Breakfast with IBM. They have their new server boss and their new PSG (Personal Systems Group) boss rolled out for inspection at an informal gathering of analysts and executives. Useful stuff, because you can get to grips with people, and ask questions -- like, for example, whether the new ThinkPads have three- or two-wire leads.

It is agreed, by the way, that the definitive statement about cables will be prepared, and a piece written, by me, saying how IBM UK has triumphed over the idiots in the US who designed these things, and has gone for the standard ghetto-blaster design.

The debate over breakfast is mostly about the new servers, and since IBM can't really say much about the forthcoming eight-way Pentium II servers until Intel announces the Corollary machine, conversation is limited to witticisms about whether modern IBM servers are just PCs on castors. David Samuels, head of servers, says they aren't. I say they are. He also says they're "optimised for NT" which irritates my colleague Chris Bidmead, who wants to know what this means. An embarrassed silence. "We'll find out, and get back to you," they finally agree. Snigger...
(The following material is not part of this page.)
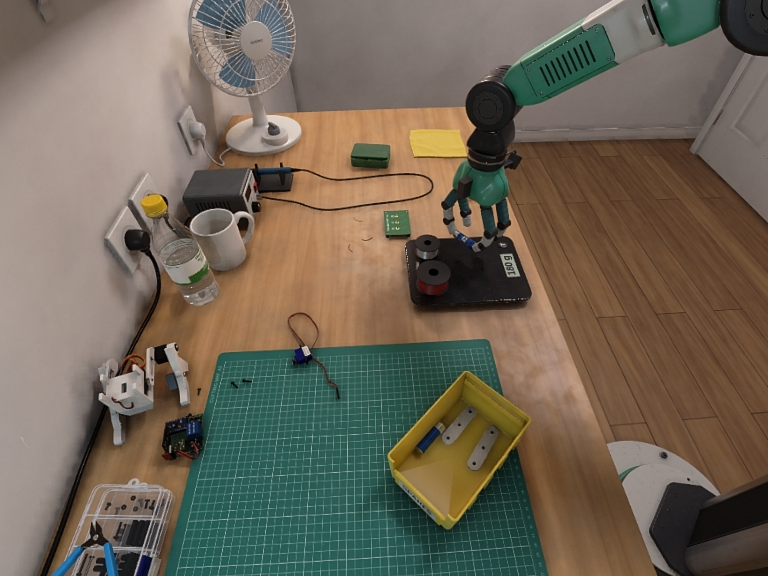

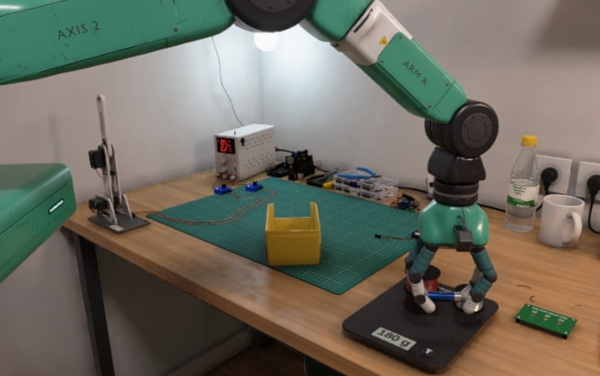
On the way back, we bump into two vampires outside the National Film Theatre. They are working for the Blood Transfusion service, and want to make an instant withdrawal. I have to say that the lady vampire is very cute, but she doesn't fool me; this is broad daylight! I make it back to the office with my full quota of vital fluids. Support your office vampire, I say. Actually, I can't give blood; the Transfusion people are squeamish about people who pass out on their tables. They sent me home last time with my donor card marked "Not to give blood." I did try to appeal; the receptionist asked me what my blood group was. "A Plus," I said proudly. "It's not what we're short of, to be honest," she admitted.

Friday

An expert -- I'm tempted to say THE expert -- on Year 2000 problems for PCs: Karl Feilder at Greenwich Mean Time -- comes in to show me just how wrong it is to be complacent.
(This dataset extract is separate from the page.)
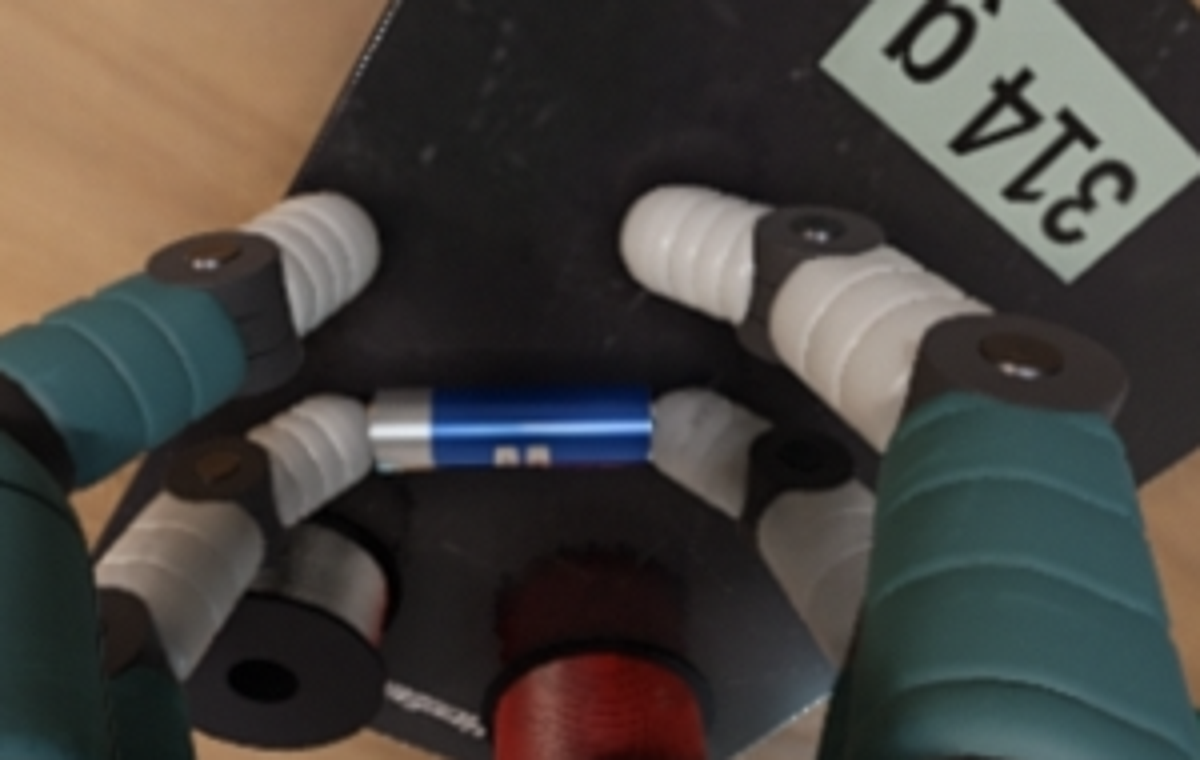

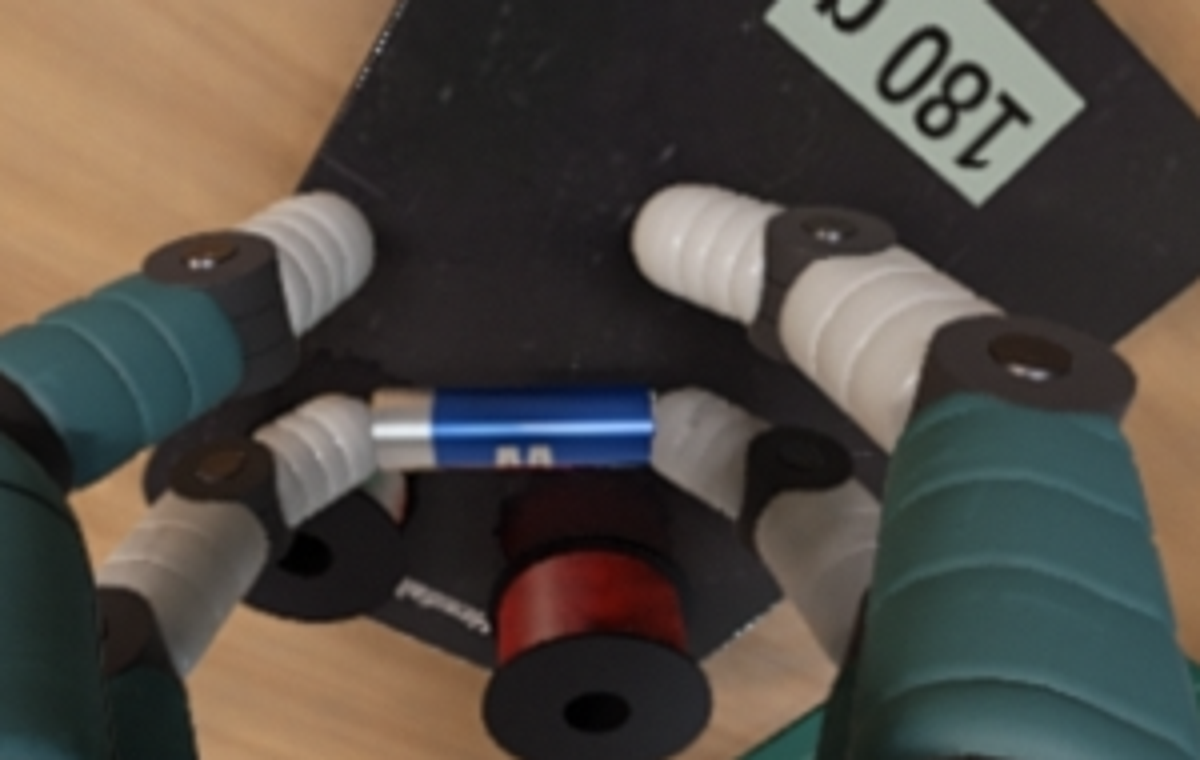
You know what a "pivot date" is? It's the way programs like Excel and Sage deal with two-figure dates. If the pivot date for a package is "29" then any date like 6/6/29 will be taken as 2029, and any date like 6/6/31 will be 1931. Entertainingly, Excel has a different pivot date for every version. So a date taken from an old Excel or 1-2-3 spreadsheet cut and paste into a new one, will very possibly suddenly become 100 years earlier. Or later. You want to know how Visual Basic works out what century it is? Up to version 3.0, it was easy. It's the same as the clock on the PC. Is today's date 19XX? Then the date you've entered is 19XX. After 31/12/99, it will become 20XX. Simple. After that, from version 4.0 onwards, different bugs apply...

The amazing thing is: the number of large companies who believe that all the "mission critical" stuff is done on the mainframe, and that nothing important happens on PCs. They also believe (and are encouraged to believe) that PCs are mostly Y2K compliant. Feilder can puncture this complacency quicker than I can collapse the smile on an IBM press officer's face... more on this next week.

The press officer's face will never inflate again. Alas, my old mate Mike Lunch has an American ThinkPad 560, which did indeed arrive with two-wire ghetto-blaster cable. No longer: such things are ended, and the stupid, proprietary, non-standard cable "is the new standard for all ThinkPad machines," sobs poor Vince.

It really wasn't kind of me to ask him whether he thought it was a good idea. I suppose he must have known it was Friday 13th by the end of the day, poor lad.